A proteomics-based survey reveals thrombospondin-4 as a ligand regulated by the mannose receptor in the injured lung

• Published in: The Journal of biological chemistry Vol. 300; no. 5; p. 107284
• Main Authors: Nørregaard, Kirstine S., Jürgensen, Henrik J., Heltberg, Signe S., Gårdsvoll, Henrik, Bugge, Thomas H., Schoof, Erwin M., Engelholm, Lars H., Behrendt, Niels
• Format: Journal Article
• Language: English
• Published: United States Elsevier Inc 01.05.2024; American Society for Biochemistry and Molecular Biology
• Subjects: Animals; CHO Cells; Cricetulus; Endocytosis; Lectins, C-Type - genetics; Lectins, C-Type - metabolism; Ligands; Lipopolysaccharides - toxicity; Lung - metabolism; Lung - pathology; Lung Injury - metabolism; Lung Injury - pathology; macrophage; Macrophages, Alveolar - metabolism; Macrophages, Alveolar - pathology; Mannose Receptor; Mannose-Binding Lectins - genetics; Mannose-Binding Lectins - metabolism; mass spectrometry (MS); Mice; Mice, Knockout; protein turnover; proteomics; Proteomics - methods; Receptors, Cell Surface - genetics; Receptors, Cell Surface - metabolism; Thrombospondins - genetics; Thrombospondins - metabolism; urokinase plasminogen activator-associated protein (uPARAP/Endo180); AF647; RT; proteomics; IHC; MR; MS; BALF; urokinase plasminogen activator-associated protein (uPARAP/Endo180); Fn-II; macrophage; SCX; SPS MS3; BAL; LPS; PLA2R; TSP; BSA; protein turnover; uPARAP; endocytosis; TMT; AGC; ELF; mass spectrometry (MS)

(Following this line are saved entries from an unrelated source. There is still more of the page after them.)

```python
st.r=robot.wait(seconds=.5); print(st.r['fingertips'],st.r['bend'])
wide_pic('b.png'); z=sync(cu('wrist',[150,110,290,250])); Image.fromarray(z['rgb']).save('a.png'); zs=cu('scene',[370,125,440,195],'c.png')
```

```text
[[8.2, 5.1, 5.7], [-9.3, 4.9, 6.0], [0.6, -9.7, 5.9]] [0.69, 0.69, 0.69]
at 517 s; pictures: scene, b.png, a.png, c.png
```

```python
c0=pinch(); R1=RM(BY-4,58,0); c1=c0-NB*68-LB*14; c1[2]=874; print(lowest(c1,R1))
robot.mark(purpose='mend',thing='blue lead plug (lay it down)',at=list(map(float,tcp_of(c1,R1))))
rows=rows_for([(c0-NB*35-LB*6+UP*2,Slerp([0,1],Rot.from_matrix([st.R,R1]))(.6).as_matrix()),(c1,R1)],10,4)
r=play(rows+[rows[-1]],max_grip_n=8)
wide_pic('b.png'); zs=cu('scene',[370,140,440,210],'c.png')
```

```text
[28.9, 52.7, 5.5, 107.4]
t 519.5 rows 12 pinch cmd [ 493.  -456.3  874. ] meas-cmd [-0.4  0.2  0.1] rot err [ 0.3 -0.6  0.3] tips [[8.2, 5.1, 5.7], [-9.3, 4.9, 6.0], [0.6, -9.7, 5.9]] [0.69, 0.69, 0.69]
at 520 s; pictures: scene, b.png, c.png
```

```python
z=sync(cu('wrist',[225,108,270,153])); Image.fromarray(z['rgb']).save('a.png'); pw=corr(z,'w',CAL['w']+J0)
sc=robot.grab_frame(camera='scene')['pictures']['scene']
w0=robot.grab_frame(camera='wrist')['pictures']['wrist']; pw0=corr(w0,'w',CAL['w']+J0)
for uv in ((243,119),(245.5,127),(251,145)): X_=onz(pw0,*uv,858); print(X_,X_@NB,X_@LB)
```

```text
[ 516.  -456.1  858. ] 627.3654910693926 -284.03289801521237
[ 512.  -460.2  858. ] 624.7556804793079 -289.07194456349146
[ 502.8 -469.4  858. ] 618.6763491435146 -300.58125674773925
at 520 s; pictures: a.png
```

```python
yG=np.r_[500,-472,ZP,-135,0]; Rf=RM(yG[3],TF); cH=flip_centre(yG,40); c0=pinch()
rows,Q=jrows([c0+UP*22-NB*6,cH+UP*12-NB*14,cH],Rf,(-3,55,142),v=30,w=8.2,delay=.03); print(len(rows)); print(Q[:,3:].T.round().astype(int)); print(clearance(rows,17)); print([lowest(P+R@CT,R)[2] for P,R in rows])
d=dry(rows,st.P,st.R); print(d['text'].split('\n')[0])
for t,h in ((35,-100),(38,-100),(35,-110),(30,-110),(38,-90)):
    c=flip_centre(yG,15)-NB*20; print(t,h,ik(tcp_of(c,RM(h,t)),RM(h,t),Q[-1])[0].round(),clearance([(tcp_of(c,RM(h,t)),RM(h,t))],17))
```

• ISSN: 0021-9258; 1083-351X
• DOI: 10.1016/j.jbc.2024.107284

Receptor-mediated cellular uptake of specific ligands constitutes an important step in the dynamic regulation of individual protein levels in extracellular fluids. With a focus on the inflammatory lung, we here performed a proteomics-based search for novel ligands regulated by the mannose receptor (MR), a macrophage-expressed endocytic receptor. WT and MR-deficient mice were exposed to lipopolysaccharide, after which the protein content in their lung epithelial lining fluid was compared by tandem mass tag-based mass spectrometry. More than 1200 proteins were identified in the epithelial lining fluid using this unbiased approach, but only six showed a statistically different abundance. Among these, an unexpected potential new ligand, thrombospondin-4 (TSP-4), displayed a striking 17-fold increased abundance in the MR-deficient mice. Experiments using exogenous addition of TSP-4 to MR-transfected CHO cells or MR-positive alveolar macrophages confirmed that TSP-4 is a ligand for MR-dependent endocytosis. Similar studies revealed that the molecular interaction with TSP-4 depends on both the lectin activity and the fibronectin type-II domain of MR and that a closely related member of the TSP family, TSP-5, is also efficiently internalized by the receptor. This was unlike the other members of this protein family, including TSPs −1 and −2, which are ligands for a close MR homologue known as urokinase plasminogen activator receptor-associated protein. Our study shows that MR takes part in the regulation of TSP-4, an important inflammatory component in the injured lung, and that two closely related endocytic receptors, expressed on different cell types, undertake the selective endocytosis of distinct members of the TSP family.